The Wall Street Journal has a new section with math questions. Today's question was open for discussion with posts by readers. So, in this regard, I presume it is fair to also discuss it here among a generally more expert audience. If this reasoning is faulty, just let me know and I'll erase the question.

Your friend tells you: This is a remarkable urn. It contains only red and black balls. If you reach in and take one ball at random, there’s an equal chance of drawing red or black. So you might think that if you instead take two at random, it’s 50/50 that your balls will match. Well, you’d be wrong—but if they do match, and then you reach your other hand in and take two more, your chances of matching a second time are 50/50! How many balls in your friend’s urn (before you take any out)?

Like a good number of people who still remember the basics of combinations and permutations, I followed this reasoning:

We start off with equal numbers of red and black balls ("equal chance of drawing red or black"), let's name this number $n$. After the first round you may have gotten two red or two black("but if they DO match, and then..."). Let's go with red, i.e. you have drawn two reds. You started with equal numbers or red and black or $2n$ balls in the urn, and after drawing the first pair, you have $2n-2$ with $n-2$ red balls remaining in the urn, and $n$ black balls.

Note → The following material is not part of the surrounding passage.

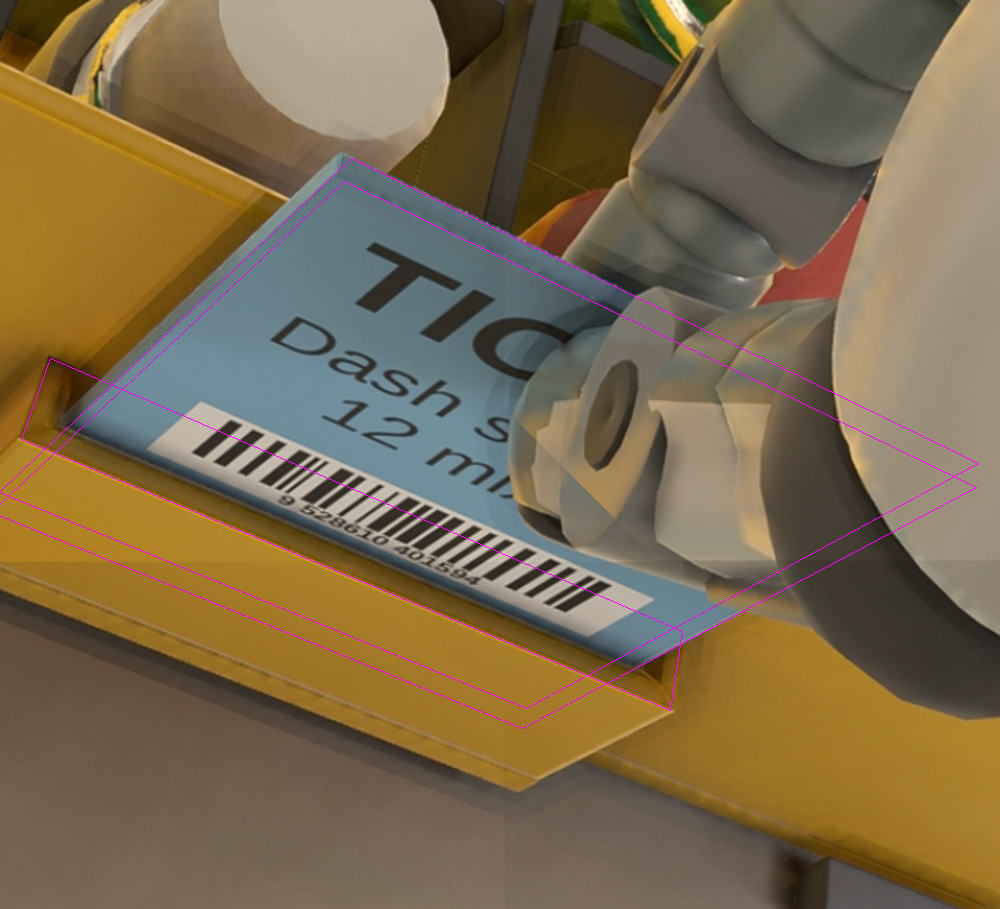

They tell us that the chance of repeating the experiment and getting a second pair remain $0.5$ ("...your chances of matching a second time are 50/50"). So $0.5$ should be the probability of drawing a second pair of red balls, plus the probability of getting a pair of black balls:

$$0.5 = p(2R|\text{after Red pair})+p(2B|\text{after Red pair})= \frac{{n-2\choose 2}}{{2n-2\choose2}} + \frac{{n\choose 2}}{{2n-2\choose2}}$$

The answer turns out to be $n=3$ for a total of $6$ balls in the urn ($3$ Red and $3$ Black). Yet this makes it physically impossible for us to draw two red balls on the second round.

What am I missing?

In other words, we get the right result (see comments); however, we can't go back and "verify" that we got the correct answer, because when you go back to the equation above and plug in $3$ into the $n$'s, we get:

$0.5 = = \frac{{1 \choose 2}}{{4\choose 2}} + \frac{{3\choose 2}}{{4\choose 2}}$, and ${1 \choose 2}$ makes no sense. It's probably the way math is telling us that we can't draw two pairs of red balls with only 3 red balls available. If this is true, it is really cool in a wonderfully circular fashion: we got the right answer including an impossible premise in the equation, in such a way that the result prompts us to modify the equation that generated the answer in the first place!

We would have gotten the same result with:

$0.5 = p(2B|\text{after Red pair})= \frac{{n\choose 2}}{{2n-2\choose2}}$ despite the fact that we didn't know at first that the scenario of drawing two pairs of red balls was impossible.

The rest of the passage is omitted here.